WHY THE AMERICAN LEFT HAS BEEN LEFT BEHIND, By Ben Easher

“More liberals need to acknowledge that Richard Nixon won—twice—and push for an updated strategy. They should stop using the following clichés when speaking or writing: The people. Progressive. Shame. Social justice. The world is watching. They should pay less attention to movies by self-serving millionaire Michael Moore and books by self-serving millionaire Noam Chomsky. They should stop supporting third-party presidential candidates—who have never been elected in this country, not even during the Great Depression.” – Ben Easher

Maine Governor Paul LePage recently ordered a labor history mural removed from the state’s Department of Labor headquarters. This incident showed just how ineffectual liberal activism has become in this country. While idealists settle for short-lived symbolic victories like the mural—or the World Trade Organization shutdown of 1999—reactionary Tea Parties help elect politicians like LePage. Even though the Democrats controlled the White House and legislature from early 2009 to early 2011, party “moderates” joined with Republicans and corporate lobbyists to prevent major reform of health care, finance, and foreign policy.

Appeals to altruism fall short with the American public because self-interest is a large part of the national culture. Tax protesters helped bring about the Revolutionary War, and most Americans to this day are unwilling to accept European or Canadian levels of taxation. Besides, those countries have populations equivalent to a single American state, meaning that a larger and more expensive bureaucracy would be needed to administer similar social programs here.

Although the Tea Parties have billionaire supporters—including the Koch brothers and Rupert Murdoch—the Right has taken over populism by successfully labeling the Left as elitist. This stereotype isn’t completely wrong: academic utopianism and New Age consciousness mostly appeal to urban middle-class whites.

More liberals need to acknowledge that Richard Nixon won—twice—and push for an updated strategy. They should stop using the following clichés when speaking or writing: The people. Progressive. Shame. Social justice. The world is watching. They should pay less attention to movies by self-serving millionaire Michael Moore and books by self-serving millionaire Noam Chomsky. They should stop supporting third-party presidential candidates—who have never been elected in this country, not even during the Great Depression.
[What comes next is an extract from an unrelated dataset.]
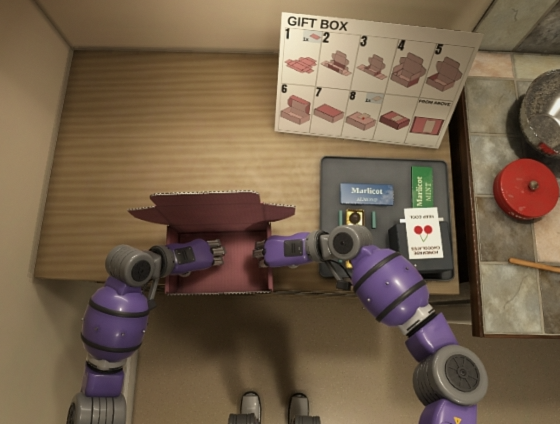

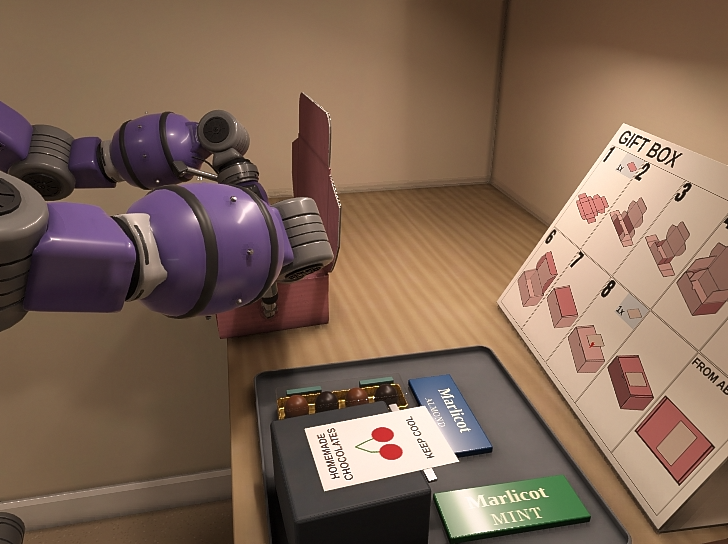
Changing strategy doesn’t mean becoming Republican Lite and trying to please everyone, as Bill Clinton and Barack Obama have done. Most Fox News cult members won’t be swayed by any message besides what they already “know.” What really matters is swing voters, who went Democratic in 2008 not as an endorsement of liberal idealism, but as a reaction to the Bush administration’s incompetence. By 2010, they were ready to “throw the bums out” again.

The details of a new liberal strategy are better left to experts, but generally it should acknowledge individualism and the need for limits on corporate power, and involve less whimpering about “hurtful remarks” made by Republicans and more pressure on Democrats to refuse large campaign donations.

Anyone who laughs at the possibility of Sarah Palin becoming president in 2013 should remember who had the last laugh in 1981 and 2001, and stop being part of the joke.